Но нашу с Ладой радость омрачило неприятное новшество: нас заметил папа. Как-то в одночасье он увидел, что у него растет сын – оболтус и двоечник, и дочь – подросток в нелепой одежде, с красными волосами. Мне доставалось сразу и на месте: дневник, двойка, подзатыльник. Мама жалела меня втайне от папы, шептала, целуя в макушку: «ты же не виноват». А я за собой никакой вины и не чувствовал. Обнаружил однажды, что спотыкаюсь о слова и приходится повторять их заново. От того иногда путался и выходило что-то несвязное.

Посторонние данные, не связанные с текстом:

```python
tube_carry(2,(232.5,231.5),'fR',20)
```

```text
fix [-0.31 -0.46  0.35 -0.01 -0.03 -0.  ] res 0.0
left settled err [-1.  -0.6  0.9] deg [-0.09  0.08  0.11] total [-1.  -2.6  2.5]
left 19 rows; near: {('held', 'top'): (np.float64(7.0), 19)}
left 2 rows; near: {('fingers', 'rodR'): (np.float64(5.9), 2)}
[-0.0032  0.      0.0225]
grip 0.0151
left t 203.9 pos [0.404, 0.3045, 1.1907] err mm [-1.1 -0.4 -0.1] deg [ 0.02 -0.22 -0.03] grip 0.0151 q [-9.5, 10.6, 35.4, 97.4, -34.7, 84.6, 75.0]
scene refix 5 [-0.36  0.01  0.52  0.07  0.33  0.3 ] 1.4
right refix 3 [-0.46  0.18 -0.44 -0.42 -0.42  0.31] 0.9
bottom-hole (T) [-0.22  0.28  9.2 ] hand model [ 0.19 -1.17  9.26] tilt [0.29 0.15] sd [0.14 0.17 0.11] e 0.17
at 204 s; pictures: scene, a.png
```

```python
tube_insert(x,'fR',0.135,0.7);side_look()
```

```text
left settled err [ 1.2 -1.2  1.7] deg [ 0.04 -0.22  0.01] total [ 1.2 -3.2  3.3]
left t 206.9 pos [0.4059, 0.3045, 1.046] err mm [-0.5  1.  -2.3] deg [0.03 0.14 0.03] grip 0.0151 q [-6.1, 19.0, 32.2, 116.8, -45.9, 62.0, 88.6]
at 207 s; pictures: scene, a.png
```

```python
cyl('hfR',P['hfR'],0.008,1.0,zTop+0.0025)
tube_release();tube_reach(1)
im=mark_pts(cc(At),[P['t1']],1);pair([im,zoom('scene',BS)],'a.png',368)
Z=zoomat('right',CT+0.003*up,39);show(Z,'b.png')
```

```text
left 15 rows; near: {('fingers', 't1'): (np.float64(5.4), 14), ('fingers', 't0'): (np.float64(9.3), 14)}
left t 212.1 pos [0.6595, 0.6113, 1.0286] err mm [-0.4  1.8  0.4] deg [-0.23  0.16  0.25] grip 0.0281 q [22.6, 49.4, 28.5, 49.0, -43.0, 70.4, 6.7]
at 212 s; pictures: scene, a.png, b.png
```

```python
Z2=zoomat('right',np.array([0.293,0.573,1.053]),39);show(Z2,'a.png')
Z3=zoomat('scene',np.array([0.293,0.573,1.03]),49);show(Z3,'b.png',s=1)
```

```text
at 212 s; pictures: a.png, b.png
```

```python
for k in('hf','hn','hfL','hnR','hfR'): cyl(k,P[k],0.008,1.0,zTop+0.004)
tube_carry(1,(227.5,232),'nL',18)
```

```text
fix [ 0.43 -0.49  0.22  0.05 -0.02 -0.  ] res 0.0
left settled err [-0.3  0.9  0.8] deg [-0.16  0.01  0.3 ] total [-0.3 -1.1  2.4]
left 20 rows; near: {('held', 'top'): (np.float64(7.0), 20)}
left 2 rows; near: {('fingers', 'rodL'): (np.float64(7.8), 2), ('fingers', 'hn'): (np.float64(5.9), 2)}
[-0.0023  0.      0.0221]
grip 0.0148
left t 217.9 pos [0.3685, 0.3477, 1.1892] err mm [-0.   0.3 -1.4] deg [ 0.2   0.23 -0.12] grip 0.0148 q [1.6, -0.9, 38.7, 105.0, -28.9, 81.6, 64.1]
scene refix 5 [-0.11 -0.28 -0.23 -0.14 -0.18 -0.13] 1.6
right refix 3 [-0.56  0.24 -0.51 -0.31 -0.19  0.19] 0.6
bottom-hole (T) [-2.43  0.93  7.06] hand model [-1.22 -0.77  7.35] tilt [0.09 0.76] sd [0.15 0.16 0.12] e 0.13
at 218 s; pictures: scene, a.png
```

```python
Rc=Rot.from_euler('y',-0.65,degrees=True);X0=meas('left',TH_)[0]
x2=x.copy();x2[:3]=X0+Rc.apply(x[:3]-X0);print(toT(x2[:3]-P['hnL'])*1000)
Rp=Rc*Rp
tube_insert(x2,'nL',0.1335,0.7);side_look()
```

В школе стали дразнить «заикой». Значит, это так называется. И я нашел отличный выход, стал меньше говорить. Одноклассники сначала смеялись, учителя злились, а потом все привыкли и оставили меня в покое. В этом покое жилось уютно, но за него пришлось платить – двойками в дневнике.

А за Ладу папа спрашивал с мамы. Мама Ладу не защищала, даже наоборот, одобрительно кивала на каждое папино слово.

– Хреновая ты мать, – говорил в итоге отец, и на это мама тоже кивала.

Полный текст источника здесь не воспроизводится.